A small, transparent toolkit for Cybersource REST API JWT authentication (standard + meta key) with per-call Message-Level Encryption — built to be read and debugged, not to be another heavyweight SDK.

Readme

cybs-jwt-client

A small, transparent toolkit for Cybersource REST API authentication. It exists to make the JWT auth process (and the newer Message-Level Encryption requirements) easy to understand and troubleshoot — not to be another heavyweight SDK.

You point it at your keys, and get/post/put/patch/delete just work. The JWT signing is hand-rolled with Node's built-in crypto so you can read exactly what gets signed.

⚠️ Built for learning, prototyping, and troubleshooting. Review it before relying on it in production.

Install

npm install @ryankleindev/cybs-jwt-client

Requires Node 18+ (uses the global fetch).

Want to run the bundled examples/? Those live in the repo, not the published package — clone the repo, npm install inside node/, then cp .env.example .env and drop your .p12 files in keys/.

Quick start

const { CybsJwtClient } = require('@ryankleindev/cybs-jwt-client');

const client = new CybsJwtClient({
  runEnvironment: 'apitest.cybersource.com', // production: api.cybersource.com
  merchantId: 'my_mid',
  useMetaKey: true,                          // meta key = portfolio-based auth
  portfolioId: 'my_portfolio_id',
  requestP12:  { path: 'keys/request.p12',  password: '••••' },
  responseP12: { path: 'keys/response.p12', password: '••••' }, // only for response MLE
});

const res = await client.post('/pts/v2/payments', payload, {
  mle: { request: false, response: false },
});
console.log(res.status, res.data);   // the answer (decrypted, if response MLE)
console.log(res.trace.jwt.claims);   // exactly what you signed — already decoded for you

Every call returns { ok, status, data, trace }. data is the result you usually want; trace is the glassbox — see The trace below.

Run the included example:

node examples/payment.js

How the auth works

On a JWT request the only auth header is Authorization: Bearer <jwt>. Everything else lives inside the signed token:

Header{ "typ": "JWT", "alg": "RS256", "kid": "<cert serial number>" } The kid is the serialNumber attribute of your signing certificate's subject.

Claims

| Claim | Value | |---|---| | iat / exp | issued-at / expiry (epoch seconds; exp = iat + 120) | | request-host | the run environment, e.g. apitest.cybersource.com | | request-resource-path | the path, e.g. /pts/v2/payments | | request-method | lowercase verb | | iss | portfolio id (meta key) or merchant id (standard key) | | jti | random UUID | | v-c-jwt-version | "2" | | v-c-merchant-id | your MID | | digest / digest-algorithm | POST/PUT/PATCH only — base64(SHA-256(body)) / "SHA-256" | | v-c-response-mle-kid | response MLE only — serial of your response cert |

The token is signed RS256 with your private key. No separate Digest/Date/Host/ Signature headers — those belong to the HTTP Signature scheme, not JWT.

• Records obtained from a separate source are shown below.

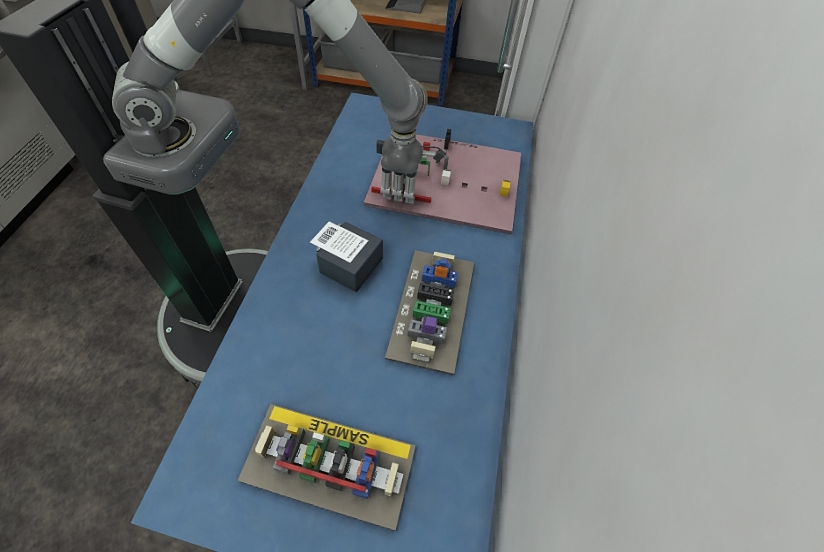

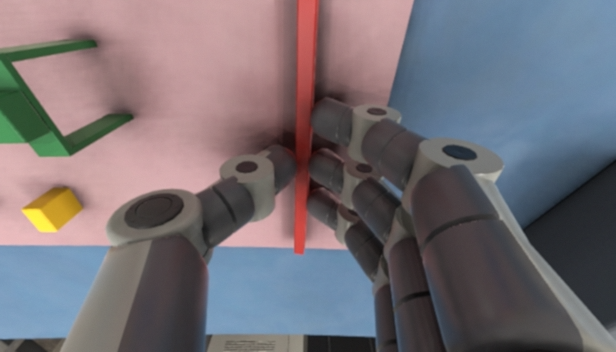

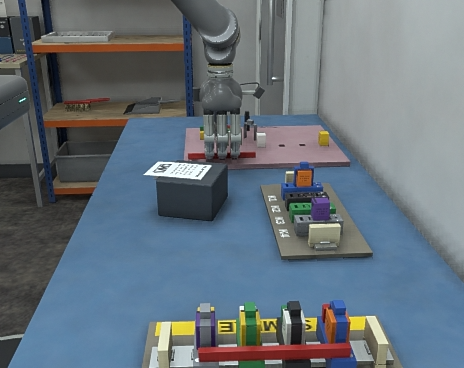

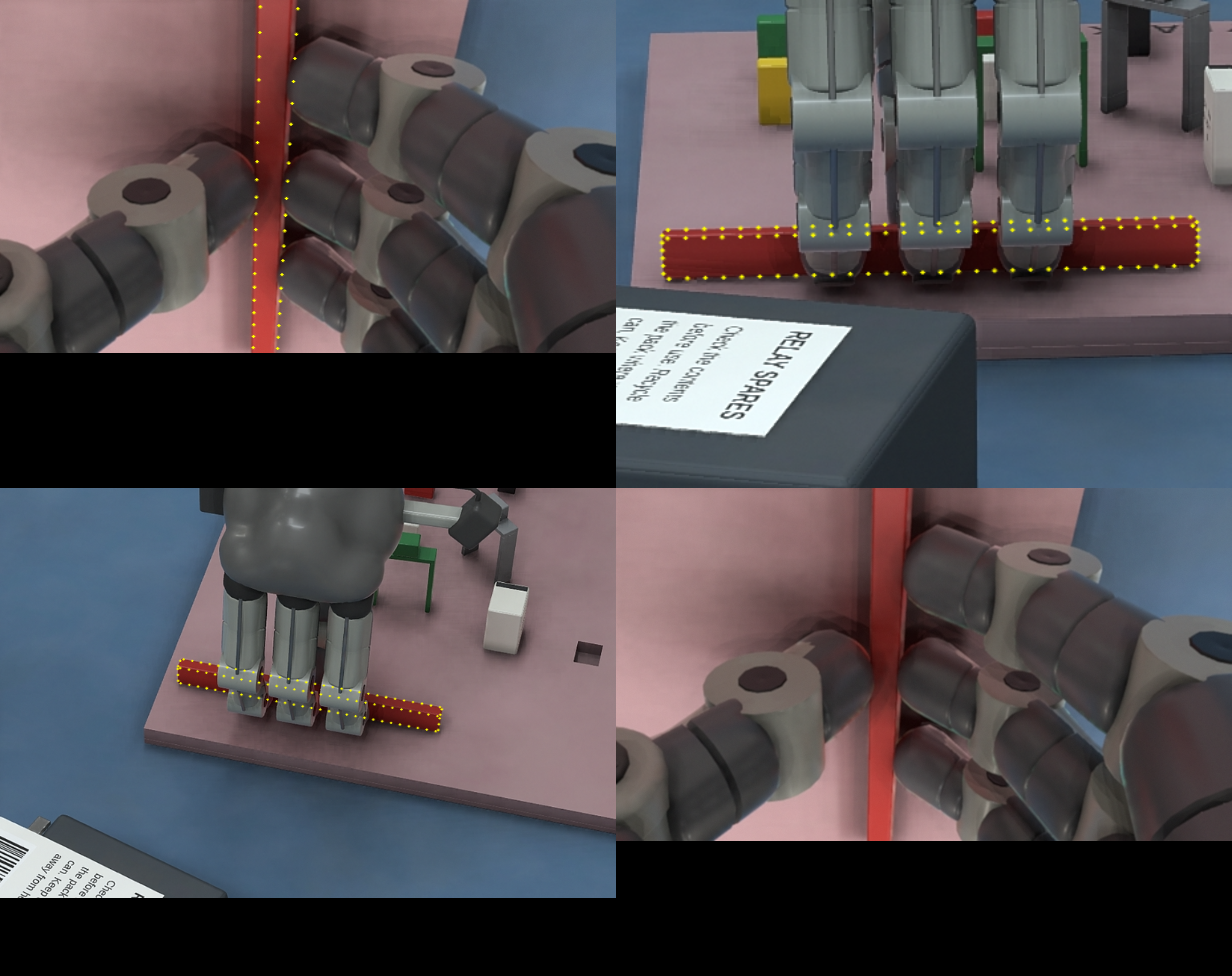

Cybersource also supports a shared-secret (HMAC) signing scheme, which is a perfectly valid way to authenticate — it's just out of scope here. This library is RS256/p12 (JWT) only.

Standard key vs meta key

  • Standard key: you authenticate as a single merchant. iss and the signing cert's CN are your MID.
  • Meta key: you authenticate with a portfolio id that can act across merchants. Set useMetaKey: true and provide portfolioId. Then iss and the signing cert's CN are the portfolio id.

The client picks the right identity automatically based on useMetaKey.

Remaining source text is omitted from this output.